15. Ten aanzien van hetgeen [appellant] als tweede ten grondslag legt aan zijn beroep op het verzaken van haar schadebeperkingsplicht door Essent, overweegt het hof als volgt. Indien en voor zover de door [appellant] bedoelde verdachten eveneens jegens Essent verplicht zijn tot vergoeding van de door Essent als gevolg van het illegale stroomverbruik in het onderhavige pand geleden schade, zijn [appellant] en deze verdachte(n) ingevolge het bepaalde in art. 6:102 lid 1 BW hoofdelijk verbonden. Krachtens deze bepaling is Essent derhalve gerechtigd om van [appellant] vergoeding te vorderen van het volledige bedrag van de door haar geleden schade, zodat voor de door [appellant] gestelde schadebeperkingsplicht van Essent geen plaats is.
16. Ook in dit opzicht faalt grief VIII derhalve.
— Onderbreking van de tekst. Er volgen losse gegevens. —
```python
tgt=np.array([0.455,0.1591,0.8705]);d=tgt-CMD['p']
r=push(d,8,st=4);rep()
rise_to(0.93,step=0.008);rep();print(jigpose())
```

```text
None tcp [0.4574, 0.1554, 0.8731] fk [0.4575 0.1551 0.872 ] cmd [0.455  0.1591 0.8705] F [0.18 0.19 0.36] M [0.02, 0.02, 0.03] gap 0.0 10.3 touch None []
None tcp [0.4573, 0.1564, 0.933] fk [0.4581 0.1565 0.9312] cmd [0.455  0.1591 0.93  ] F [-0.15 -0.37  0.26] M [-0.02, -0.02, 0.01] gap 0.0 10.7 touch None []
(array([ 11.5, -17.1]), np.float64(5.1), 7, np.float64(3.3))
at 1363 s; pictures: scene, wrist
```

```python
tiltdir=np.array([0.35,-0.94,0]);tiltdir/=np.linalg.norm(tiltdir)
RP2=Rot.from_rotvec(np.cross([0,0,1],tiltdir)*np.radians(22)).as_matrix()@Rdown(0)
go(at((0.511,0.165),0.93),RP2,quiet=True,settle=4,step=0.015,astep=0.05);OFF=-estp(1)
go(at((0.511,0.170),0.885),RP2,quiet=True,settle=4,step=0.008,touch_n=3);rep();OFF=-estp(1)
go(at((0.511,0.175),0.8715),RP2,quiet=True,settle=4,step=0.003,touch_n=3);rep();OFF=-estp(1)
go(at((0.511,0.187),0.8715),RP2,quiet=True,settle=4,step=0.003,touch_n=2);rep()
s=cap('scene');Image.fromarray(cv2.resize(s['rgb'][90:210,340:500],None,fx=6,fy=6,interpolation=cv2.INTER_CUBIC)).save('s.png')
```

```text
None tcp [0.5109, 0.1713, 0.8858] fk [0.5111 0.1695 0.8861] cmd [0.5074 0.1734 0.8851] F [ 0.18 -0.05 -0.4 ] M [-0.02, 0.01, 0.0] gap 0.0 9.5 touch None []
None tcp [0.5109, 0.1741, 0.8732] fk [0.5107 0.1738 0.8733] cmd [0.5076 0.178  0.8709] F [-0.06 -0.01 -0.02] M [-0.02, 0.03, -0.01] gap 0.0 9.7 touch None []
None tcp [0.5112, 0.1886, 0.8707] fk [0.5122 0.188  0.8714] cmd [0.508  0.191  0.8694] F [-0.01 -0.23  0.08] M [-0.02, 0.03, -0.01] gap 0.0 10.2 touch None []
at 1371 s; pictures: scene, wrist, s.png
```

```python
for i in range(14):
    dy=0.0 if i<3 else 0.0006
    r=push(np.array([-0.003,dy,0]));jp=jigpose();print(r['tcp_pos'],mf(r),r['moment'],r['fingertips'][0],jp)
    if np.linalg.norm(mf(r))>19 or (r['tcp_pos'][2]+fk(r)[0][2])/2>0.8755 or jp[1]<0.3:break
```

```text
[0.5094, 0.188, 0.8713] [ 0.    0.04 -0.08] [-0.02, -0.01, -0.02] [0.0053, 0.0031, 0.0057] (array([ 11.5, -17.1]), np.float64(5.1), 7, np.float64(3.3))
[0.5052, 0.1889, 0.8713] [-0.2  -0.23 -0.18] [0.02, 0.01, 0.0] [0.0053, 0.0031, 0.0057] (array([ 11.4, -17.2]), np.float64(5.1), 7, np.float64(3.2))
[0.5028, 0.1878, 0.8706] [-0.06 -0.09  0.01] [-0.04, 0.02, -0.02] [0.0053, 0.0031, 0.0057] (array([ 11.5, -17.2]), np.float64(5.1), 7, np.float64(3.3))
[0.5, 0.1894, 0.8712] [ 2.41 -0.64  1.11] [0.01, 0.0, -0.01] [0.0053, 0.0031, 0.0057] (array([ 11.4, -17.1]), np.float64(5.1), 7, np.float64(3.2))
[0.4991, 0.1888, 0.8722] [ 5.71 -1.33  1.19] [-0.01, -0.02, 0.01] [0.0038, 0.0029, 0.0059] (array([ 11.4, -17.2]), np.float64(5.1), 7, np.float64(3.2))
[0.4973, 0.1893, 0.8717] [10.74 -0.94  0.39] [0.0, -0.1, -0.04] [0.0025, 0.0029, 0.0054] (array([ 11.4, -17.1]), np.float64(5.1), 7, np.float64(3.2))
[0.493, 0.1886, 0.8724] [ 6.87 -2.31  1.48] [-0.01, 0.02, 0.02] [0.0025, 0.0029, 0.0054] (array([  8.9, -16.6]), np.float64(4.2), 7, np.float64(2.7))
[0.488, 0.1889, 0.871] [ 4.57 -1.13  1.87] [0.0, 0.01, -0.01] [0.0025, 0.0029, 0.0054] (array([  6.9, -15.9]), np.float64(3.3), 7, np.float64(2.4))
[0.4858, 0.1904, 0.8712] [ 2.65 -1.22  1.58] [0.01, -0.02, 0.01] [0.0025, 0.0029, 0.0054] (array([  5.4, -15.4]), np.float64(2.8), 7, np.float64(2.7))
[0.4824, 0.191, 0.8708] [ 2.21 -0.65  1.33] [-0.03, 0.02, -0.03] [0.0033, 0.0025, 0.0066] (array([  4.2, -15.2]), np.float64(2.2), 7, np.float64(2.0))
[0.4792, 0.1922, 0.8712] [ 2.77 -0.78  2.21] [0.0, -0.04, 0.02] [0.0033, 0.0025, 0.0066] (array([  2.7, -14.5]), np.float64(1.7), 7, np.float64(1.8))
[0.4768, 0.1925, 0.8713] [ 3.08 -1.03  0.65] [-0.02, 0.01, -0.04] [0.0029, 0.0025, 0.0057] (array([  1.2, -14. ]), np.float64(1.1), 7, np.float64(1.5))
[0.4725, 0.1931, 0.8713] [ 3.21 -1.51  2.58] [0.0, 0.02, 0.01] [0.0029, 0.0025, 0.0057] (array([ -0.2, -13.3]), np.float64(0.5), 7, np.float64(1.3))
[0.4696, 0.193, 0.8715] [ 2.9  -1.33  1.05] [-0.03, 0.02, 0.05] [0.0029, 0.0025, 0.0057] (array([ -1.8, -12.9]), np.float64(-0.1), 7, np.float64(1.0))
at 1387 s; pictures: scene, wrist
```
17. Aan het in algemene termen vervatte bewijsaanbod van [appellant], in hoger beroep gedaan, gaat het hof voorbij, nu dat aanbod niet ter zake dienend is.
De slotsom
18. De vonnissen waarvan beroep dienen te worden bekrachtigd met veroordeling van [appellant] als de in het ongelijk te stellen partij in de kosten van het geding in hoger beroep (4 punten in tarief IV).
De beslissing
Het gerechtshof:
bekrachtigt de vonnissen d.d. 15 maart 2006 en 22 november 2006 waarvan beroep;
veroordeelt [appellant] in de kosten van het geding in hoger beroep en begroot die aan de zijde van Essent tot aan deze uitspraak op € 2.930,- aan verschotten en € 6.524,- aan salaris voor de procureur;
verklaart de kostenveroordeling uitvoerbaar bij voorraad.
Aldus gewezen door mrs. Streppel, voorzitter, Janse en Wiggers-Rust, raden,
en uitgesproken door de rolraadsheer ter openbare terechtzitting van dit hof van woensdag 23 juli 2008 in bijzijn van de griffier.